You could try BigBlueButton - I was in a call with 10 ppl last Saturday that worked quite well. It’s meant to be for online classes so probably works for even more people, with some caveats for distance etc.
Here is the discourse plugin: GitHub - discourse/discourse-jwt: Discourse Auth support for JSON Web Tokens (JWT)
With that and a shared secret Meet can auth users from dicourse.
Worried this could be getting more complicated than necessary…
I suggest we test it with an already running instance (maybe the one that @notme mentioned (thanks ) and see if there are any real advantages to using it over what we have.
Not sure if the bandwidth will last on the current one, if you want to test for a month?
For a full month of testing I can build a server for you. I can handle everything if you cover the cost (50€ for dual core). We can also try the JWT auth, as it only requires config on my end… If you can get JWT token auth to work on your side.
What would be a good date for the free one day test? I’ll invite others too so we can stress test the server. We can combine testing capacity if the time is suitable for all.
I think @hugi will coordinate the test day since he proposed the migration to Jitsi.
Would we have to install the discouse-jwt plugin already for the test or not? It would be kinda ok to do so, but the less work to see a demo of Jitsi with 20 people, the better. After a successful demo, we’ll be happy to invest some time into integration of course.
@MariaEuler, @nadia, @noemi
Do we have any community calls in the coming week that we could try this on? It would be interesting to get some people to do the first half of the call on @owen’s setup and then try Jitsi, so we can compare.
How many people would you need to make it a vaiable test?
I think 20 would be great, but I think we could pull some more people in for just testing if they can just join the call an keep working like normal, no?
Was thinking asking the people from the open source call tomorrow evening to test it out. Could be a programm point there in itself. however, we would need to try to get some more people in there.
If you are speaking about jitsi (that is how I understood Maria in another thread), be aware that besides some server configuration, a single non-chromium-browser-user can potentially ruin the experience (also, for everybody else!) at the moment. I dont want to go into details here.
Point is: if you want to have a pleasant experience and rule out some weirdness, have your users use chromium (not safari, not edge, not firefox, not opera). Its a tough hit, because Firefox is kind of the only contender left in the browser-market; the jitsi-Team is working on it - but compatibility will not arrive tomorrow - I guess it will take weeks or months.
Chrome of course would work as well (Chromium is Google Chrome minus some of the tell-google-exactly-what-i-do-functionality).
Thank you for that insight
We should also test that info about FF. Easy enough.
The server will be ready for testing 14:00 today. Other groups are also testing at the same time and I’ll be monitoring stats.
meet.complete.fi/crowdtesting is the common test room. Feel free to create /anyroom you like.

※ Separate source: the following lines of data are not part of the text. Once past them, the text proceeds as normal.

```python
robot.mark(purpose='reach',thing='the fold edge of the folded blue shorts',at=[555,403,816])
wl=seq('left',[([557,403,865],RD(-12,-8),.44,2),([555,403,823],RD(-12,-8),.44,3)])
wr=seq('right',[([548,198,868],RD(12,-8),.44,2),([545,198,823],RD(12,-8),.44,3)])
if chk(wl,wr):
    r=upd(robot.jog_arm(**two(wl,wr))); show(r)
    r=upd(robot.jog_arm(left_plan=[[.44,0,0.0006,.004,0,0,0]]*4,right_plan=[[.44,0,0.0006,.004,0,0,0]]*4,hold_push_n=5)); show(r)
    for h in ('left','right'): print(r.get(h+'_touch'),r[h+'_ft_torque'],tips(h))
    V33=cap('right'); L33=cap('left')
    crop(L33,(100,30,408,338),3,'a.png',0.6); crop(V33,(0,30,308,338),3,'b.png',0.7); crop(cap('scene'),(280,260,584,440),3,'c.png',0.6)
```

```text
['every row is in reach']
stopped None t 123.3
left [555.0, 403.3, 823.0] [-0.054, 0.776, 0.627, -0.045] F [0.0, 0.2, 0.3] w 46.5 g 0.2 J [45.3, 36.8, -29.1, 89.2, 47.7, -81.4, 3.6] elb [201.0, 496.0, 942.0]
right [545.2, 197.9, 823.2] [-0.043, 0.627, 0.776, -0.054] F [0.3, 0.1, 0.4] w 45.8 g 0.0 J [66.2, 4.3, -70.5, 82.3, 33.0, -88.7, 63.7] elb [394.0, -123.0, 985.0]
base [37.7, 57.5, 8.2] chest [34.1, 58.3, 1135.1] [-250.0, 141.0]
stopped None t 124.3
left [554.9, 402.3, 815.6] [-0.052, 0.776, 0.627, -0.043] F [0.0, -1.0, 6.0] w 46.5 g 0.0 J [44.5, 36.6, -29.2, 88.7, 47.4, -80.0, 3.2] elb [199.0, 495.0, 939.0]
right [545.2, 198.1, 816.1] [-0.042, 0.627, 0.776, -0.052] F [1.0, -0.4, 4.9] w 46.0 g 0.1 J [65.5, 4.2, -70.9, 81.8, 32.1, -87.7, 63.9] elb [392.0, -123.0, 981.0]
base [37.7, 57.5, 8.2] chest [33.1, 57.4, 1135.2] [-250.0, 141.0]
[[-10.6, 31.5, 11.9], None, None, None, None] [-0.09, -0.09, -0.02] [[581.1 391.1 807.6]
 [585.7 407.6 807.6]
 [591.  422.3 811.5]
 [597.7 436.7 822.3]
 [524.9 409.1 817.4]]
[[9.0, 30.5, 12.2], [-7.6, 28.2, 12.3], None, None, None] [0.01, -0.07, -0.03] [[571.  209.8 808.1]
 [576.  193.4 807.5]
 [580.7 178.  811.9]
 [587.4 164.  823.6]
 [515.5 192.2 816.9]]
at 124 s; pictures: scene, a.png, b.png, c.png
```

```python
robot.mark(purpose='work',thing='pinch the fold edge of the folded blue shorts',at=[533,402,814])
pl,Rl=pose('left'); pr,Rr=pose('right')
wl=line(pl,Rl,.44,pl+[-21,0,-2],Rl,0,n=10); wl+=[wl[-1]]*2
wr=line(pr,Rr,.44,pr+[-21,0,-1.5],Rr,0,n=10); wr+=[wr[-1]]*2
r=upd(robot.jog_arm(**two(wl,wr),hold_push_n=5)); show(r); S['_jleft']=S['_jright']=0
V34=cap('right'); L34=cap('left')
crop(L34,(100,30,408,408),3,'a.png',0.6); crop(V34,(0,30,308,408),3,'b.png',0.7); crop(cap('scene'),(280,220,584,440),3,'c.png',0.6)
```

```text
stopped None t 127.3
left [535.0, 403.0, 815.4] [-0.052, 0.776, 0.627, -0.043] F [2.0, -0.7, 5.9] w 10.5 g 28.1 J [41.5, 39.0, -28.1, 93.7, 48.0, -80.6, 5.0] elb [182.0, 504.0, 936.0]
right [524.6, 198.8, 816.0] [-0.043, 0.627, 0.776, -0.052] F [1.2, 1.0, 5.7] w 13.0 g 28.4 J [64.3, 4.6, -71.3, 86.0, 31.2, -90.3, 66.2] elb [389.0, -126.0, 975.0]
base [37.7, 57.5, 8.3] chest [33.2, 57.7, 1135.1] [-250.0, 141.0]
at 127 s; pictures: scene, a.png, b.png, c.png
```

I’ll probably remove the server in the evening. There is a chance for another test on Friday. Let me know when you are testing and with how may people so I can inform everyone how that effects performance. (I’ll join your room if you like)
We can test JWT later.
We had a test group of 6 people. About 1.5GB data was transferred over about 1h. The bandwidth hovered around 10mb for the 5-6 users during this time. Everything worked surprisingly well during the test. Would be fun to see how far we can scale this. I suspect it will be much more trouble for individual users after the bandwidth goes above 10mb.
I’ll destroy the server this evening. I can set it up on Friday again if you like. Or you can suggest a better time for a test day. I missed your earlier timing question.
If you want to test JWT, let me know before I do setup, as I need to prep the configuration.
You can configure the preferred and max resolution that the videobridge will relay and thus influence the bandwidth (and clients CPU) used.
The FF issues are real. There is kind of a meta-issue at github: 100% support for Firefox (and other non-Chrome browsers) · Issue #4758 · jitsi/jitsi-meet · GitHub (but there are many more). Testing is difficult because not necessarily reproducible. Also, fixes are not trivial, but sure enough will come.
By “non-chromium-browser”, do you mean actual Chromium, or any browser based on Chromium?
Asking because I thought both Edge and Opera were Chromium-based; and so it’s Brave, which I use as an alternative to Firefox sometimes and was thinking of using it for Jitsi Meet, so shall I assume it would have issues?
I meant Chromium-based. Jitsi makes big progress on improving the situation though. It should already work smoother and more stable with Firefox in latest versions. As far as I understand, to optimally use some features of WebRTC/simulcast/EEC (?) Firefox itself needs to be fixed though. There is the mega-issue on the github for the technically interested.